Schnell verbarg sich Zac und hörte im nächsten Moment, wie die Tür geöffnet wurde. Er spähte nach oben und sah erleichtert, dass Emily das Sicherheitsgitter zugelassen hatte.

„Sind Sie Mrs Catalano?“, erkundigte sich der Mann.

„Miss Reynolds.“

Einen Moment fragte sich Zac, ob Emily schon einmal verheiratet gewesen war. Er wusste ja so wenig über sie – was gewiss nicht an ihm lag. Immer wieder hatte er einfühlsam versucht, mehr über sie zu erfahren.

„Aber Sie sind Jimmy Catalanos Frau, stimmt’s? Die Tochter von Charlene und Pete. Und die jüngere Schwester von Angelina.“

„Worum geht es?“, wollte sie schließlich wissen.

„Jimmy schuldet meinem Boss Geld.“

„Und wer ist Ihr Boss?“

„Hm. Nennen wir ihn … Joe.“

Emily antwortete in demselben festen Tonfall, mit dem sie auch schwierige Kunden beruhigte. „Tut mir leid, Jimmy ist vor einem halben Jahr gestorben.“

Zac stutzte. Diese Frau verbarg mehr vor ihm als nur ihre wunderbare Figur …

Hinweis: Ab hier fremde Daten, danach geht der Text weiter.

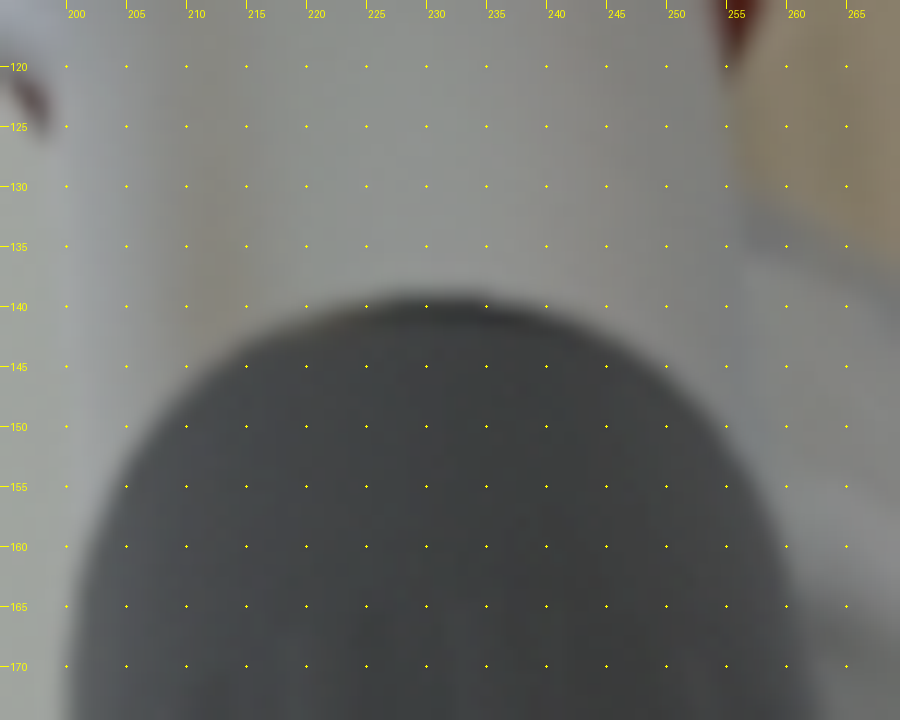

„Ja, schon gehört. Mein Beileid“, meinte der Mann höhnisch. „Zum Glück ist Joe ein verständnisvoller Geschäftsmann und hat Sie bisher in Ruhe gelassen. Aber jetzt will er sein Geld.“

„Welches Geld denn überhaupt?“

Zac streckte sich und bekam mit, dass Emily versuchte, die Tür zu schließen. Aber der Mann schlug mit der Faust laut gegen das Sicherheitsgitter.

Außer sich vor Wut, wäre Zac fast nach oben gerannt, aber im letzten Moment hielt er sich zurück und wartete erst einmal ab.

„Sie haben für Jimmy gebürgt, also sind seine Schulden Ihre Schulden. So einfach ist das.“ Allmählich wurde der Eintreiber hörbar ungemütlich. „Ich gebe Ihnen vierzehn Tage, um zu zahlen.“

„Dann sehen wir uns vor Gericht wieder“, erklärte Emily ruhig.

Der Mann lachte hämisch und einschüchternd auf. „Hör mal, Blondie. Wenn du mit einem Mann wie Jimmy verheiratet warst, weißt du doch, wie der Hase läuft: keine Polizei, keine Anwälte.